Insulating basement wall
When we bought our house the owner had an interior french drain installed because of some water intrusion. The company that installed the drain cut the finished drywall and studs to remove the bottom 2-2.5 ft of the wall. We’d like to refinish the basement and have the wall rebuilt. The remainder of the wall has batt insulation.
Ideally we’d like to tear the remaining studs and drywall out and put XPS up on the wall behind new studs but that’s cost prohibitive so we’re just going to rebuild the bottom section of the wall. Should we use XPS behind the rebuilt bottom section of the studs or just use batt for that section since everything above the 2-2.5 ft mark is already batt? One wall is below grade and the other is completely above. We live in PA if that matters.
Thanks!
GBA Detail Library
A collection of one thousand construction details organized by climate and house part
Replies
Use EPS, not XPS (and not polyiso) for the insulation below the high tide mark. XPS is the least green insulating mateial in commin use, with a severe environmental impact due to it's HFC blowing agents, whereas EPS (using the same polymer) is blown with low impact pentane. As the HFCs diffuse out over time XPS performance falls to that of EPS of similar density.
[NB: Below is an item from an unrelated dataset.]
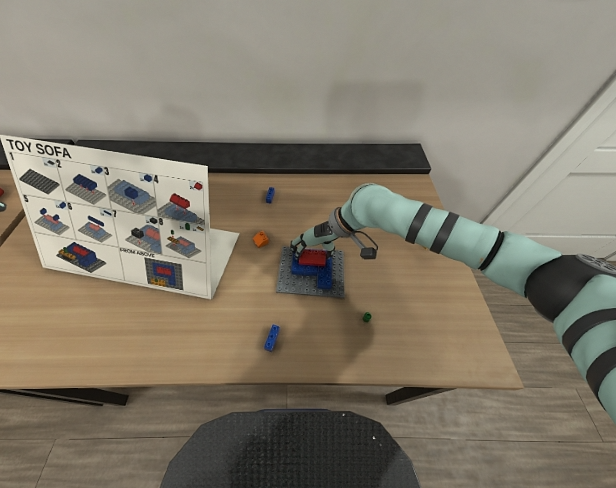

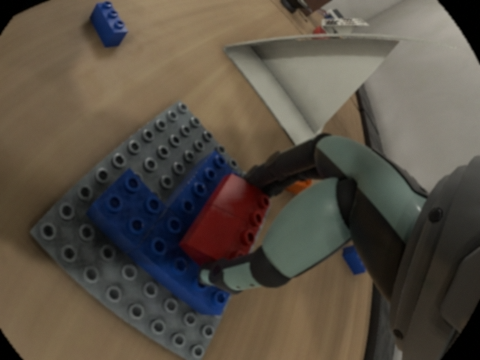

Batts should not be in contact with a damp foundation wall. Batts can be reasonably combined with sufficient foam board against the wall for dew point control at the foam/batt interface on the above grade section. The amount of foam-R needed to make that work depends on the climate. PA spans US climate zones 4A, 5A, and 6A, so to make a specific requirement requires knowing where in PA you are located.
Hi Leonard -
The insulation and air sealing of below-grades walls is most important at the very top of the wall (the transition from the concrete wall to the wood frame above) and the above-grade portion of the foundation wall (because the temperature difference inside to out is greatest here; the difference drops as you move further below grade).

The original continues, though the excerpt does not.